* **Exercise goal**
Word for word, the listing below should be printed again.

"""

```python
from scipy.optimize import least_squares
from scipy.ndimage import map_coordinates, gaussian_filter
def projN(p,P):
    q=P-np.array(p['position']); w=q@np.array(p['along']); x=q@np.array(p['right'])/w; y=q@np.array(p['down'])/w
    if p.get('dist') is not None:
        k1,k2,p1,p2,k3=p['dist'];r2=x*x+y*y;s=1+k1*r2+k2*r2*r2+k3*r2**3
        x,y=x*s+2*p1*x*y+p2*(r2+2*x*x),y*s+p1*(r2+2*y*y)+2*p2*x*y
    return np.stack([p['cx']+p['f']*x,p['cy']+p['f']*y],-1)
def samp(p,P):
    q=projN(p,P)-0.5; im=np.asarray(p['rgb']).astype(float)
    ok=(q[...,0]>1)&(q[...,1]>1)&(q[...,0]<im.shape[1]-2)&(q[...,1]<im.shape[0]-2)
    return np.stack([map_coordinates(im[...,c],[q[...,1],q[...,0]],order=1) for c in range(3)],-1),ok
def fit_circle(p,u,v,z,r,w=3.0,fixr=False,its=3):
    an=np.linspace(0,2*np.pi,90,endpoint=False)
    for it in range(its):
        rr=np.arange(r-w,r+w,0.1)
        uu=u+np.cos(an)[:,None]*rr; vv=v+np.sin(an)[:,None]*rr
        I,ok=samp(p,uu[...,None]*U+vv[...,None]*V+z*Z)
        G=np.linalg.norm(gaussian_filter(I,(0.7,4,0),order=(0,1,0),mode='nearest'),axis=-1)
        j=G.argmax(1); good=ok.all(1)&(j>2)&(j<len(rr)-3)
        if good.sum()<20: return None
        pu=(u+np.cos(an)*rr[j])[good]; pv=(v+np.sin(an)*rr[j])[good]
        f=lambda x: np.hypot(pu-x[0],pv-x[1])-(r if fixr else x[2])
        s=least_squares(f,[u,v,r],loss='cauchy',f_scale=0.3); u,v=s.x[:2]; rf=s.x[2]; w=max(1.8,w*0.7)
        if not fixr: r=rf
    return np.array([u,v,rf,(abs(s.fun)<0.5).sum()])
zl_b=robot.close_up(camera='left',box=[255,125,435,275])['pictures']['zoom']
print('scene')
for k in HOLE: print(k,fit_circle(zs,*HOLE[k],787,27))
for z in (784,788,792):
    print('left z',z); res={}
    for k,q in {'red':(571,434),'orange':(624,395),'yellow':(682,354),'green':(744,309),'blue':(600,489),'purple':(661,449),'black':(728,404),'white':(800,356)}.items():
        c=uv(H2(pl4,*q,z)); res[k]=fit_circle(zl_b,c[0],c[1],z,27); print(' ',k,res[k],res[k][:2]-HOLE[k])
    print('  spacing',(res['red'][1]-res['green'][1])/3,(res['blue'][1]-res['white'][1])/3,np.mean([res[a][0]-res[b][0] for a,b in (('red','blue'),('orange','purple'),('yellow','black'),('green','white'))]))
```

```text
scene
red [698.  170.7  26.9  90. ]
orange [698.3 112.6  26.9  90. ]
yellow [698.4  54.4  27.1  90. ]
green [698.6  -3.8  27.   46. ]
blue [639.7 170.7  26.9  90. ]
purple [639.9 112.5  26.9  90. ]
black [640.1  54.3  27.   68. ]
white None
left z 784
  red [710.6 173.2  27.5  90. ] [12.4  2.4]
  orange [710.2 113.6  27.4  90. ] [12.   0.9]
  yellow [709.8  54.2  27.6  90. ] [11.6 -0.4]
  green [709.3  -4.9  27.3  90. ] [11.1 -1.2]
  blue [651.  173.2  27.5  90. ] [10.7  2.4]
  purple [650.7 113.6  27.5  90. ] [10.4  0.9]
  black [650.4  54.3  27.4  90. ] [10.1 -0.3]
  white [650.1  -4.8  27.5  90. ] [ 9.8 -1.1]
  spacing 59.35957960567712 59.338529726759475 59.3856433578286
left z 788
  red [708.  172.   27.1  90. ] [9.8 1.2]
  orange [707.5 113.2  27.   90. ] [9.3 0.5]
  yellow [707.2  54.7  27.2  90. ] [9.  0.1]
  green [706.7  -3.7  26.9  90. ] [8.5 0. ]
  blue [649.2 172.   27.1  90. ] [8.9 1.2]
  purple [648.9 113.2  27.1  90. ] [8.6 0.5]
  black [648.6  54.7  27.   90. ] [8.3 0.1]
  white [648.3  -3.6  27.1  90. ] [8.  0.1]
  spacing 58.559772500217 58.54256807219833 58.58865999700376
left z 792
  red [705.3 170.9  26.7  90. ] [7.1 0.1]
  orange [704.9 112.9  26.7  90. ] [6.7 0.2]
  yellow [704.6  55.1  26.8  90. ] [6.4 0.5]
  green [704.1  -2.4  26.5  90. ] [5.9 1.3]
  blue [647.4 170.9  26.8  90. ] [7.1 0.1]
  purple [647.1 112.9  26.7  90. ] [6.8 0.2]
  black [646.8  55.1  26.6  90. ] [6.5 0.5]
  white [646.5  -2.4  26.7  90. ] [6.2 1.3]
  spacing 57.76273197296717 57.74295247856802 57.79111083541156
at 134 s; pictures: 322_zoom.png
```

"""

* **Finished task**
```python
from scipy.optimize import least_squares
from scipy.ndimage import map_coordinates, gaussian_filter
def projN(p,P):
    q=P-np.array(p['position']); w=q@np.array(p['along']); x=q@np.array(p['right'])/w; y=q@np.array(p['down'])/w
    if p.get('dist') is not None:
        k1,k2,p1,p2,k3=p['dist'];r2=x*x+y*y;s=1+k1*r2+k2*r2*r2+k3*r2**3
        x,y=x*s+2*p1*x*y+p2*(r2+2*x*x),y*s+p1*(r2+2*y*y)+2*p2*x*y
    return np.stack([p['cx']+p['f']*x,p['cy']+p['f']*y],-1)
def samp(p,P):
    q=projN(p,P)-0.5; im=np.asarray(p['rgb']).astype(float)
    ok=(q[...,0]>1)&(q[...,1]>1)&(q[...,0]<im.shape[1]-2)&(q[...,1]<im.shape[0]-2)
    return np.stack([map_coordinates(im[...,c],[q[...,1],q[...,0]],order=1) for c in range(3)],-1),ok
def fit_circle(p,u,v,z,r,w=3.0,fixr=False,its=3):
    an=np.linspace(0,2*np.pi,90,endpoint=False)
    for it in range(its):
        rr=np.arange(r-w,r+w,0.1)
        uu=u+np.cos(an)[:,None]*rr; vv=v+np.sin(an)[:,None]*rr
        I,ok=samp(p,uu[...,None]*U+vv[...,None]*V+z*Z)
        G=np.linalg.norm(gaussian_filter(I,(0.7,4,0),order=(0,1,0),mode='nearest'),axis=-1)
        j=G.argmax(1); good=ok.all(1)&(j>2)&(j<len(rr)-3)
        if good.sum()<20: return None
        pu=(u+np.cos(an)*rr[j])[good]; pv=(v+np.sin(an)*rr[j])[good]
        f=lambda x: np.hypot(pu-x[0],pv-x[1])-(r if fixr else x[2])
        s=least_squares(f,[u,v,r],loss='cauchy',f_scale=0.3); u,v=s.x[:2]; rf=s.x[2]; w=max(1.8,w*0.7)
        if not fixr: r=rf
    return np.array([u,v,rf,(abs(s.fun)<0.5).sum()])
zl_b=robot.close_up(camera='left',box=[255,125,435,275])['pictures']['zoom']
print('scene')
for k in HOLE: print(k,fit_circle(zs,*HOLE[k],787,27))
for z in (784,788,792):
    print('left z',z); res={}
    for k,q in {'red':(571,434),'orange':(624,395),'yellow':(682,354),'green':(744,309),'blue':(600,489),'purple':(661,449),'black':(728,404),'white':(800,356)}.items():
        c=uv(H2(pl4,*q,z)); res[k]=fit_circle(zl_b,c[0],c[1],z,27); print(' ',k,res[k],res[k][:2]-HOLE[k])
    print('  spacing',(res['red'][1]-res['green'][1])/3,(res['blue'][1]-res['white'][1])/3,np.mean([res[a][0]-res[b][0] for a,b in (('red','blue'),('orange','purple'),('yellow','black'),('green','white'))]))
```

```text
scene
red [698.  170.7  26.9  90. ]
orange [698.3 112.6  26.9  90. ]
yellow [698.4  54.4  27.1  90. ]
green [698.6  -3.8  27.   46. ]
blue [639.7 170.7  26.9  90. ]
purple [639.9 112.5  26.9  90. ]
black [640.1  54.3  27.   68. ]
white None
left z 784
  red [710.6 173.2  27.5  90. ] [12.4  2.4]
  orange [710.2 113.6  27.4  90. ] [12.   0.9]
  yellow [709.8  54.2  27.6  90. ] [11.6 -0.4]
  green [709.3  -4.9  27.3  90. ] [11.1 -1.2]
  blue [651.  173.2  27.5  90. ] [10.7  2.4]
  purple [650.7 113.6  27.5  90. ] [10.4  0.9]
  black [650.4  54.3  27.4  90. ] [10.1 -0.3]
  white [650.1  -4.8  27.5  90. ] [ 9.8 -1.1]
  spacing 59.35957960567712 59.338529726759475 59.3856433578286
left z 788
  red [708.  172.   27.1  90. ] [9.8 1.2]
  orange [707.5 113.2  27.   90. ] [9.3 0.5]
  yellow [707.2  54.7  27.2  90. ] [9.  0.1]
  green [706.7  -3.7  26.9  90. ] [8.5 0. ]
  blue [649.2 172.   27.1  90. ] [8.9 1.2]
  purple [648.9 113.2  27.1  90. ] [8.6 0.5]
  black [648.6  54.7  27.   90. ] [8.3 0.1]
  white [648.3  -3.6  27.1  90. ] [8.  0.1]
  spacing 58.559772500217 58.54256807219833 58.58865999700376
left z 792
  red [705.3 170.9  26.7  90. ] [7.1 0.1]
  orange [704.9 112.9  26.7  90. ] [6.7 0.2]
  yellow [704.6  55.1  26.8  90. ] [6.4 0.5]
  green [704.1  -2.4  26.5  90. ] [5.9 1.3]
  blue [647.4 170.9  26.8  90. ] [7.1 0.1]
  purple [647.1 112.9  26.7  90. ] [6.8 0.2]
  black [646.8  55.1  26.6  90. ] [6.5 0.5]
  white [646.5  -2.4  26.7  90. ] [6.2 1.3]
  spacing 57.76273197296717 57.74295247856802 57.79111083541156
at 134 s; pictures: 322_zoom.png
```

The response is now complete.